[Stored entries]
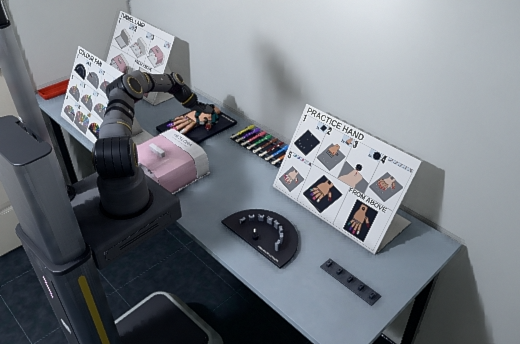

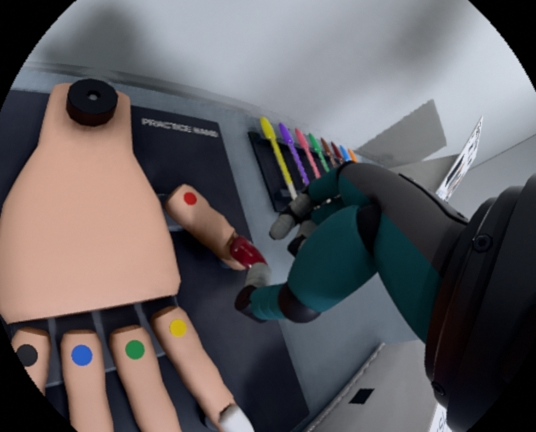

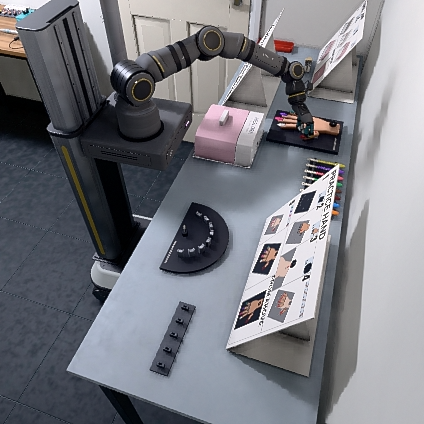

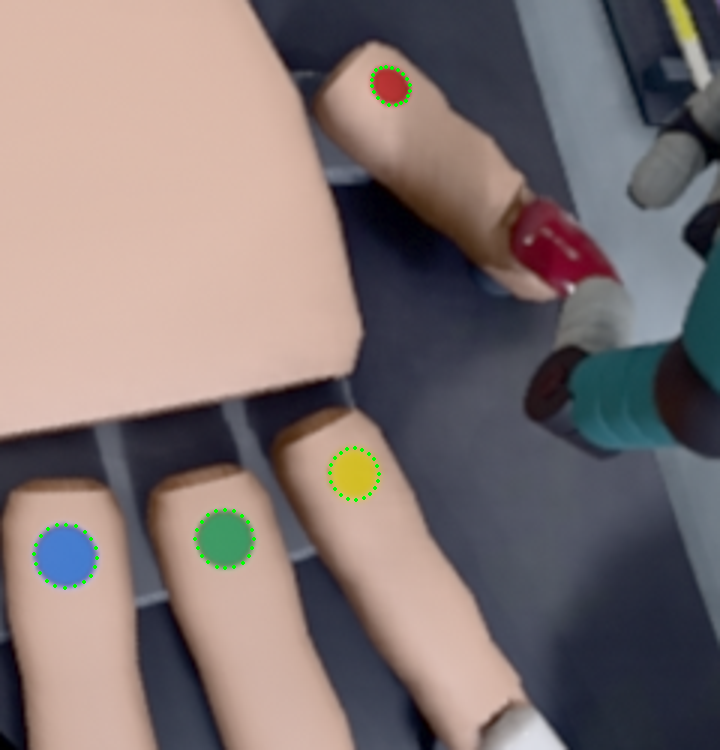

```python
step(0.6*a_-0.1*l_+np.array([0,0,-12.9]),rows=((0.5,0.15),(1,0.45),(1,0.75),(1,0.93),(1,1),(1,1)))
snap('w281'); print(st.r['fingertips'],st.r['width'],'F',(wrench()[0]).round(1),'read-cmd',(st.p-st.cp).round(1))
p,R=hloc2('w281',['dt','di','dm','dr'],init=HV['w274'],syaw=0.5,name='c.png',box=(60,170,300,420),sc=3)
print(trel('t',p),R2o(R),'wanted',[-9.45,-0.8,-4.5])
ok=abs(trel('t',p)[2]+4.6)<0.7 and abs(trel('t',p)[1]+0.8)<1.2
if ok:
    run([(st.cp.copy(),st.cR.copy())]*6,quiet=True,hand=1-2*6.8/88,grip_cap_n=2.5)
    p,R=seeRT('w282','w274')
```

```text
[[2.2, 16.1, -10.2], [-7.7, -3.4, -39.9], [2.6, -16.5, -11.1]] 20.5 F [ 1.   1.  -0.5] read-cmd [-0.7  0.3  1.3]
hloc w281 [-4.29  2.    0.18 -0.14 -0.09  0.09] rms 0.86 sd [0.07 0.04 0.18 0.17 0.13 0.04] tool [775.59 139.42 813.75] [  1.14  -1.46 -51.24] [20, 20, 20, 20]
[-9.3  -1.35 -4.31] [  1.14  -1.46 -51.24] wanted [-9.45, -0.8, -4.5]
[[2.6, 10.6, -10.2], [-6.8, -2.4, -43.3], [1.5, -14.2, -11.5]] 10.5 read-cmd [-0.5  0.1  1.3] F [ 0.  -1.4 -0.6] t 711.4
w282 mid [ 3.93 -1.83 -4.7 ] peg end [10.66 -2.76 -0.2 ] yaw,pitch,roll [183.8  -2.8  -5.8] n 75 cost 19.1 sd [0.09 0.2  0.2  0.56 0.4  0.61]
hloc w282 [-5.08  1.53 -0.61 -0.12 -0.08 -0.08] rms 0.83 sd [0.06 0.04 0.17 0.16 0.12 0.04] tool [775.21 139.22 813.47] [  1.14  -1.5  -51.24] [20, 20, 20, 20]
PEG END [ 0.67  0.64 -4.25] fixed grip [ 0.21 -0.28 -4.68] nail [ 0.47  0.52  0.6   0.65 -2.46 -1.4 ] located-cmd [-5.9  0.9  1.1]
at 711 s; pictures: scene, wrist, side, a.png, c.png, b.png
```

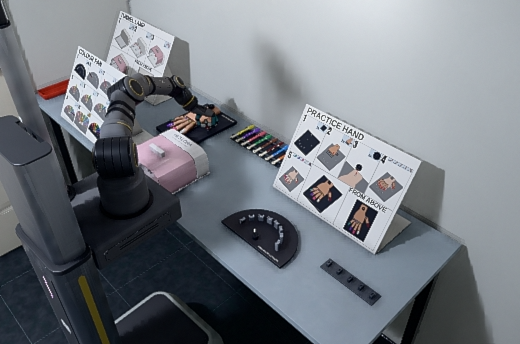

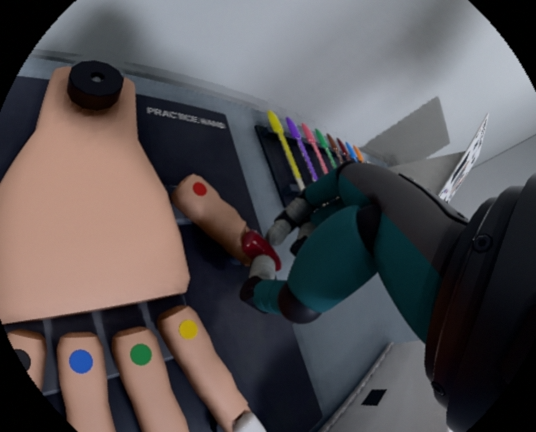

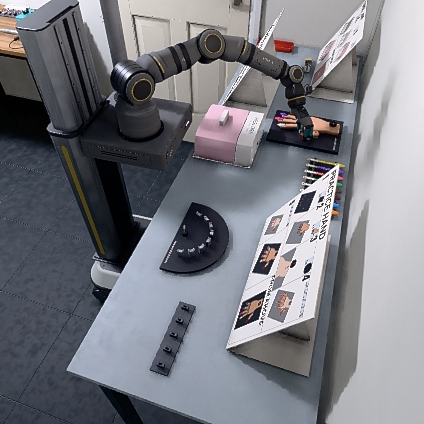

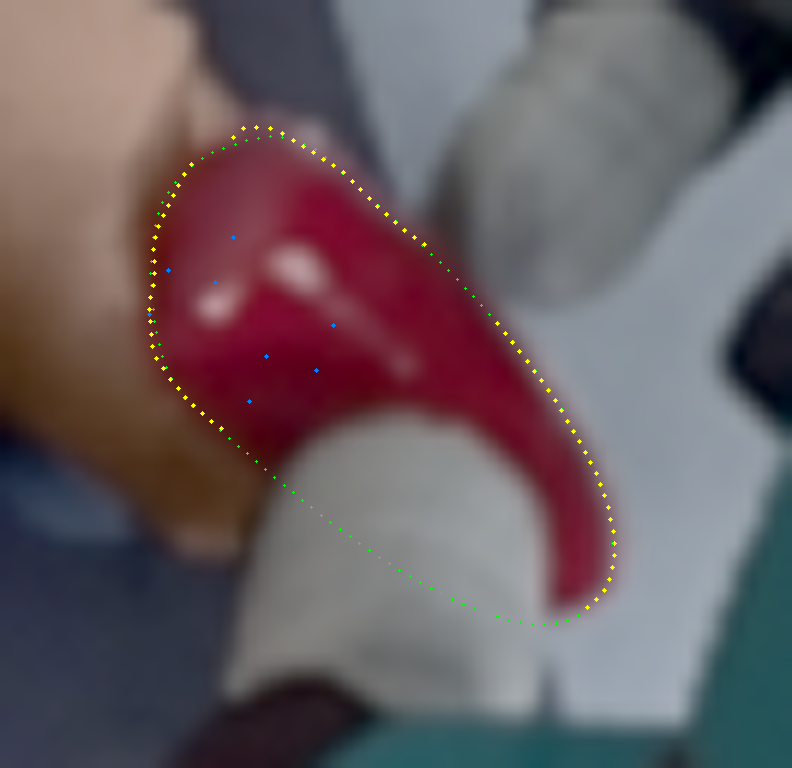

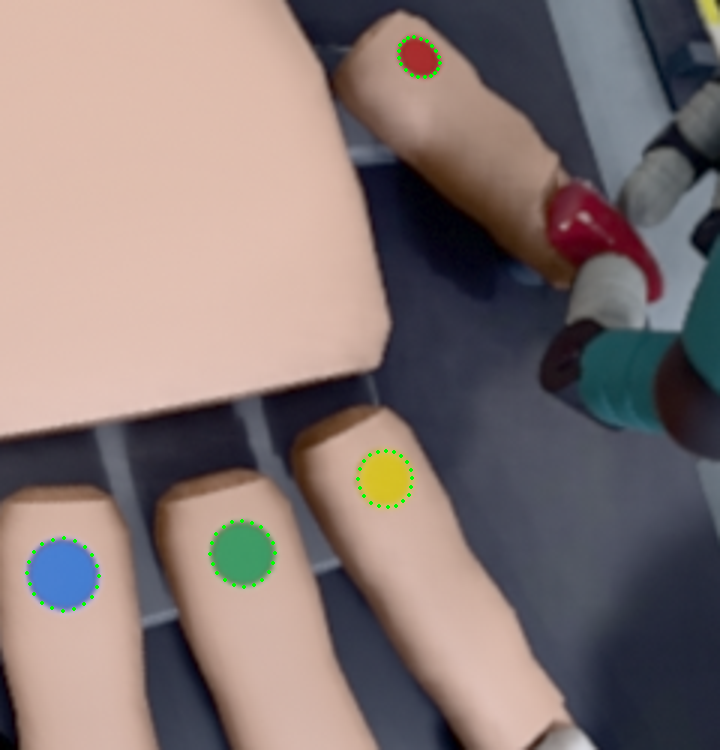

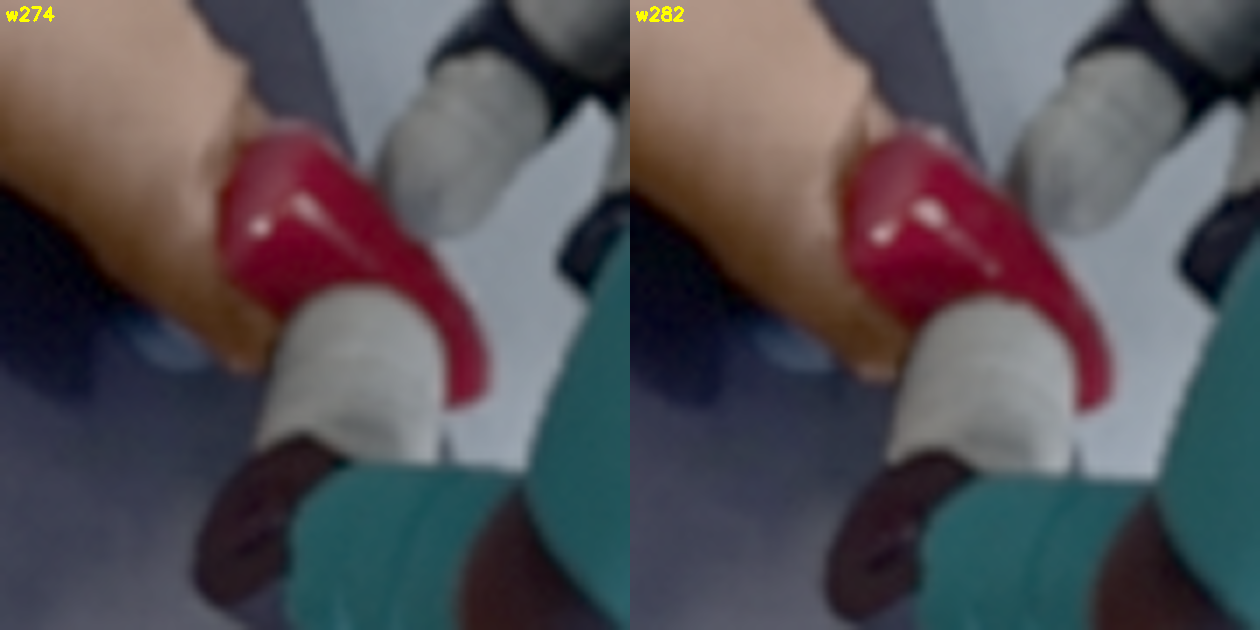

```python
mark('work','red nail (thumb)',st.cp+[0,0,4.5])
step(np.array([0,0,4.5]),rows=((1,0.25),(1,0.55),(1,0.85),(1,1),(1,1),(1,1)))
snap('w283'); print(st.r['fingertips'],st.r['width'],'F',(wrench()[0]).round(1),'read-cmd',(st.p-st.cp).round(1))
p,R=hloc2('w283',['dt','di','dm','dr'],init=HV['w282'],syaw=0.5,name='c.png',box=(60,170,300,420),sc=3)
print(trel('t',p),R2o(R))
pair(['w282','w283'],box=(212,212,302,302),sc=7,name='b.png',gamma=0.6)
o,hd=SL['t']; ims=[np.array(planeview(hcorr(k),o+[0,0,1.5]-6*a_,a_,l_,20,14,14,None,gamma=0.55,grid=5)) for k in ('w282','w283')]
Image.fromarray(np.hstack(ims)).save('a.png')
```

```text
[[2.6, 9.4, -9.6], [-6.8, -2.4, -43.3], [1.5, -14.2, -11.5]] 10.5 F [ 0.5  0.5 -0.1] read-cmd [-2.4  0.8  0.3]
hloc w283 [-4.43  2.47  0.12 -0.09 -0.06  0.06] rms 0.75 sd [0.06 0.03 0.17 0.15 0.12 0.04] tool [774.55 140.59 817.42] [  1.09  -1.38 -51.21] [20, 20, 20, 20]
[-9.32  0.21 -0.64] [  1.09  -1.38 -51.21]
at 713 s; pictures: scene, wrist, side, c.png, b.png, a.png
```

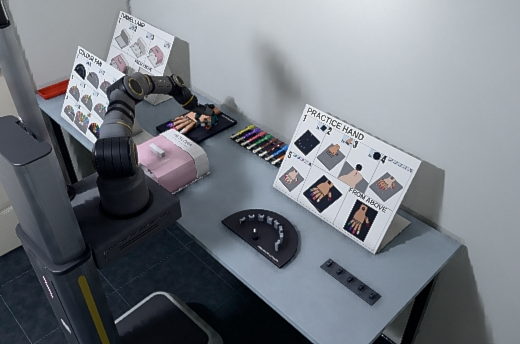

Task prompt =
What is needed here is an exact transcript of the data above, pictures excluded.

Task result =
```python
step(0.6*a_-0.1*l_+np.array([0,0,-12.9]),rows=((0.5,0.15),(1,0.45),(1,0.75),(1,0.93),(1,1),(1,1)))
snap('w281'); print(st.r['fingertips'],st.r['width'],'F',(wrench()[0]).round(1),'read-cmd',(st.p-st.cp).round(1))
p,R=hloc2('w281',['dt','di','dm','dr'],init=HV['w274'],syaw=0.5,name='c.png',box=(60,170,300,420),sc=3)
print(trel('t',p),R2o(R),'wanted',[-9.45,-0.8,-4.5])
ok=abs(trel('t',p)[2]+4.6)<0.7 and abs(trel('t',p)[1]+0.8)<1.2
if ok:
    run([(st.cp.copy(),st.cR.copy())]*6,quiet=True,hand=1-2*6.8/88,grip_cap_n=2.5)
    p,R=seeRT('w282','w274')
```

```text
[[2.2, 16.1, -10.2], [-7.7, -3.4, -39.9], [2.6, -16.5, -11.1]] 20.5 F [ 1.   1.  -0.5] read-cmd [-0.7  0.3  1.3]
hloc w281 [-4.29  2.    0.18 -0.14 -0.09  0.09] rms 0.86 sd [0.07 0.04 0.18 0.17 0.13 0.04] tool [775.59 139.42 813.75] [  1.14  -1.46 -51.24] [20, 20, 20, 20]
[-9.3  -1.35 -4.31] [  1.14  -1.46 -51.24] wanted [-9.45, -0.8, -4.5]
[[2.6, 10.6, -10.2], [-6.8, -2.4, -43.3], [1.5, -14.2, -11.5]] 10.5 read-cmd [-0.5  0.1  1.3] F [ 0.  -1.4 -0.6] t 711.4
w282 mid [ 3.93 -1.83 -4.7 ] peg end [10.66 -2.76 -0.2 ] yaw,pitch,roll [183.8  -2.8  -5.8] n 75 cost 19.1 sd [0.09 0.2  0.2  0.56 0.4  0.61]
hloc w282 [-5.08  1.53 -0.61 -0.12 -0.08 -0.08] rms 0.83 sd [0.06 0.04 0.17 0.16 0.12 0.04] tool [775.21 139.22 813.47] [  1.14  -1.5  -51.24] [20, 20, 20, 20]
PEG END [ 0.67  0.64 -4.25] fixed grip [ 0.21 -0.28 -4.68] nail [ 0.47  0.52  0.6   0.65 -2.46 -1.4 ] located-cmd [-5.9  0.9  1.1]
at 711 s; pictures: scene, wrist, side, a.png, c.png, b.png
```







```python
mark('work','red nail (thumb)',st.cp+[0,0,4.5])
step(np.array([0,0,4.5]),rows=((1,0.25),(1,0.55),(1,0.85),(1,1),(1,1),(1,1)))
snap('w283'); print(st.r['fingertips'],st.r['width'],'F',(wrench()[0]).round(1),'read-cmd',(st.p-st.cp).round(1))
p,R=hloc2('w283',['dt','di','dm','dr'],init=HV['w282'],syaw=0.5,name='c.png',box=(60,170,300,420),sc=3)
print(trel('t',p),R2o(R))
pair(['w282','w283'],box=(212,212,302,302),sc=7,name='b.png',gamma=0.6)
o,hd=SL['t']; ims=[np.array(planeview(hcorr(k),o+[0,0,1.5]-6*a_,a_,l_,20,14,14,None,gamma=0.55,grid=5)) for k in ('w282','w283')]
Image.fromarray(np.hstack(ims)).save('a.png')
```

```text
[[2.6, 9.4, -9.6], [-6.8, -2.4, -43.3], [1.5, -14.2, -11.5]] 10.5 F [ 0.5  0.5 -0.1] read-cmd [-2.4  0.8  0.3]
hloc w283 [-4.43  2.47  0.12 -0.09 -0.06  0.06] rms 0.75 sd [0.06 0.03 0.17 0.15 0.12 0.04] tool [774.55 140.59 817.42] [  1.09  -1.38 -51.21] [20, 20, 20, 20]
[-9.32  0.21 -0.64] [  1.09  -1.38 -51.21]
at 713 s; pictures: scene, wrist, side, c.png, b.png, a.png
```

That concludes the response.